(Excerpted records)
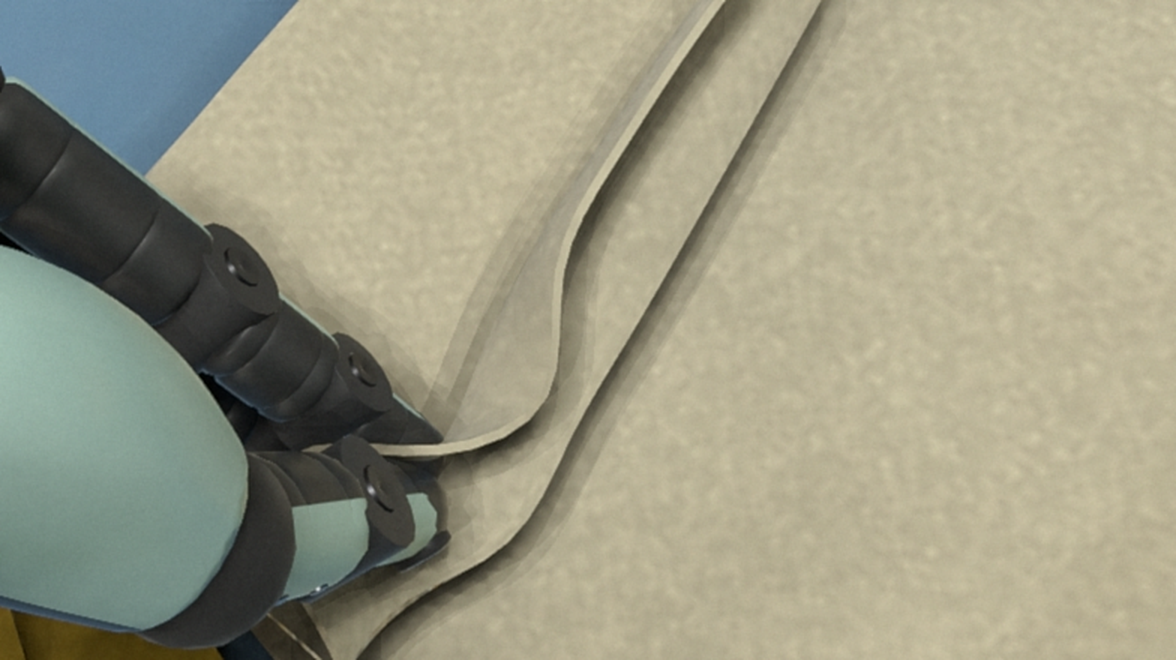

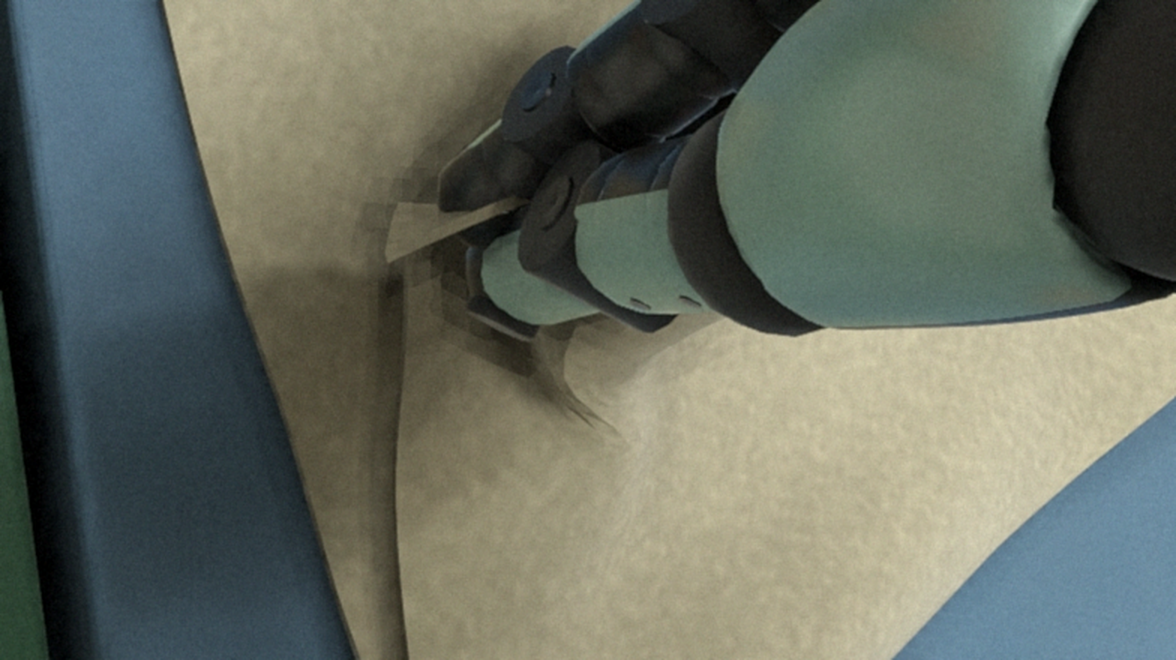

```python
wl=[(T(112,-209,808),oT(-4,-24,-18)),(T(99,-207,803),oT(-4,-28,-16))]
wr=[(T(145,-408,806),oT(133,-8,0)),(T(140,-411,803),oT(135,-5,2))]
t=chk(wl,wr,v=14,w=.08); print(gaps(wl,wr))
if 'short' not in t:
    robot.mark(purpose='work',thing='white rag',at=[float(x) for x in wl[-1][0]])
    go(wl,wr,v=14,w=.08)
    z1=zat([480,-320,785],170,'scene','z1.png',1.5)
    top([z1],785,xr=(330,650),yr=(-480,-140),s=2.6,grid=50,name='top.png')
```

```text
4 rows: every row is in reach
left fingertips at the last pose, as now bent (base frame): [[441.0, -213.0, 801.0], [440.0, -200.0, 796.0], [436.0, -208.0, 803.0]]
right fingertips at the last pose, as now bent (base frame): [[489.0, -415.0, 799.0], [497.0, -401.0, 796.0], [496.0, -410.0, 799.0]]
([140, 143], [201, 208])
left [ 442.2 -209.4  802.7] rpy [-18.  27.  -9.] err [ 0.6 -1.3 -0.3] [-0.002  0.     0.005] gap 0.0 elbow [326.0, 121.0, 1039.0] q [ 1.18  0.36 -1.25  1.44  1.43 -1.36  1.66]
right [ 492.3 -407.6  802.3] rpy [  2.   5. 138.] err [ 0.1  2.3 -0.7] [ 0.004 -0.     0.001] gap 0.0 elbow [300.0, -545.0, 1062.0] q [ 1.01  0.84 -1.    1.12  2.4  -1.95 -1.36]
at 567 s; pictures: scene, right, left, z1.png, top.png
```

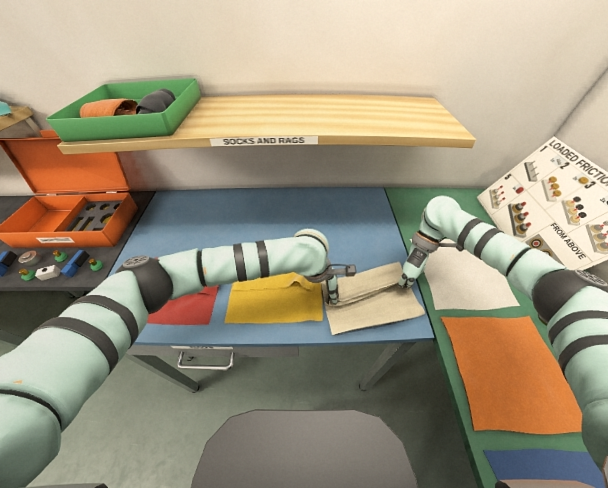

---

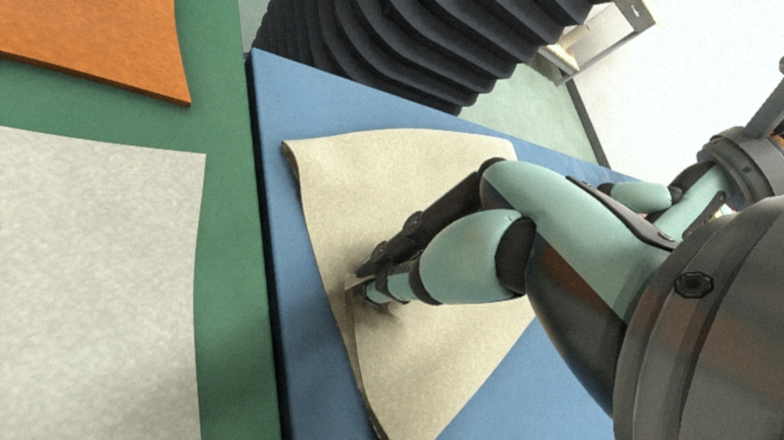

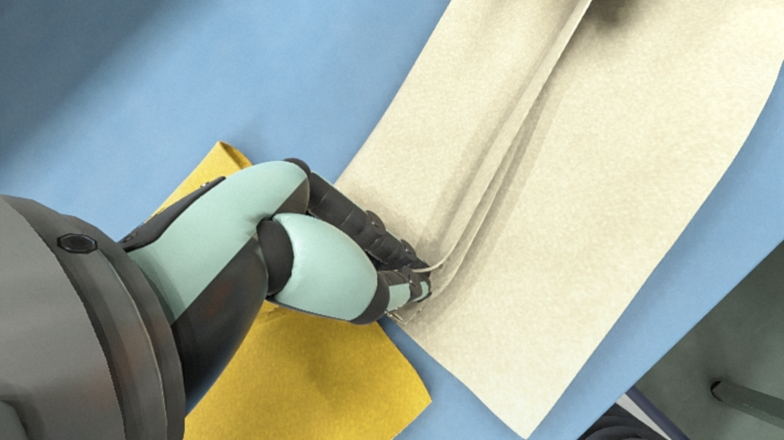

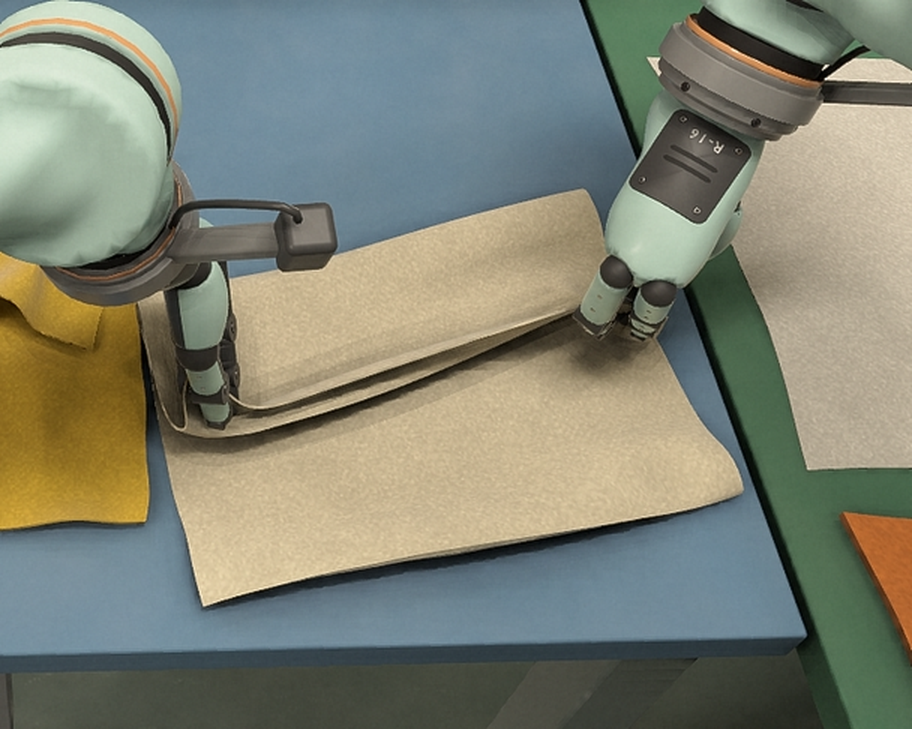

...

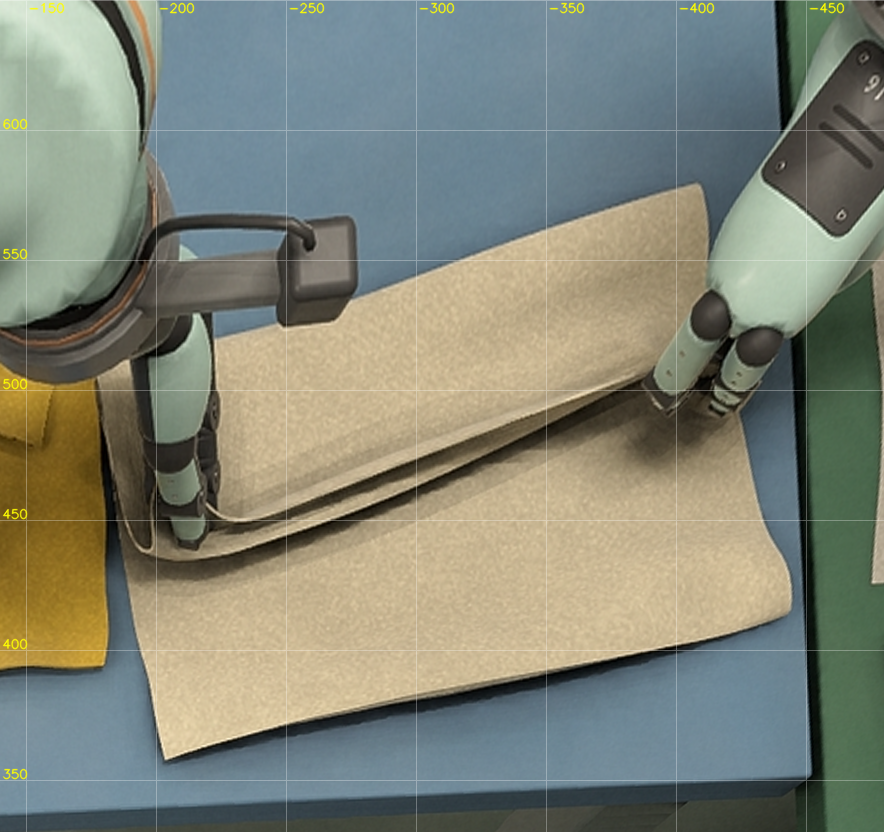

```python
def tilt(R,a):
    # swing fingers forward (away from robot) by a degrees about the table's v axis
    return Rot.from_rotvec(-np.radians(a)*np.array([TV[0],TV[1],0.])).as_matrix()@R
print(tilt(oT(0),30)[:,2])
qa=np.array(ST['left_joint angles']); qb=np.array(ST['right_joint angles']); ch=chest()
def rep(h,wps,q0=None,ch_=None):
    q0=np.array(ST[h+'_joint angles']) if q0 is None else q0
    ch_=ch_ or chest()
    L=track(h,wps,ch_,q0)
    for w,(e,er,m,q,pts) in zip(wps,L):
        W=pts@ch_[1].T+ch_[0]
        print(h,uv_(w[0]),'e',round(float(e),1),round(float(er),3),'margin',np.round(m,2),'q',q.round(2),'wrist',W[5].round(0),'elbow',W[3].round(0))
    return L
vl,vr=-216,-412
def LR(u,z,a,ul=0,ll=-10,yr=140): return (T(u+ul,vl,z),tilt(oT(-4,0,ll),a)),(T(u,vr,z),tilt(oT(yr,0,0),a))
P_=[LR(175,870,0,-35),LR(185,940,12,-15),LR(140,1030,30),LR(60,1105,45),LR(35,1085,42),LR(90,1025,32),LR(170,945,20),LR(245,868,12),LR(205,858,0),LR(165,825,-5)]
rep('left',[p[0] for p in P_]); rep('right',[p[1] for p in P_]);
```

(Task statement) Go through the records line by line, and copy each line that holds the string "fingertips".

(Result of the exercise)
left fingertips at the last pose, as now bent (base frame): [[441.0, -213.0, 801.0], [440.0, -200.0, 796.0], [436.0, -208.0, 803.0]]
right fingertips at the last pose, as now bent (base frame): [[489.0, -415.0, 799.0], [497.0, -401.0, 796.0], [496.0, -410.0, 799.0]]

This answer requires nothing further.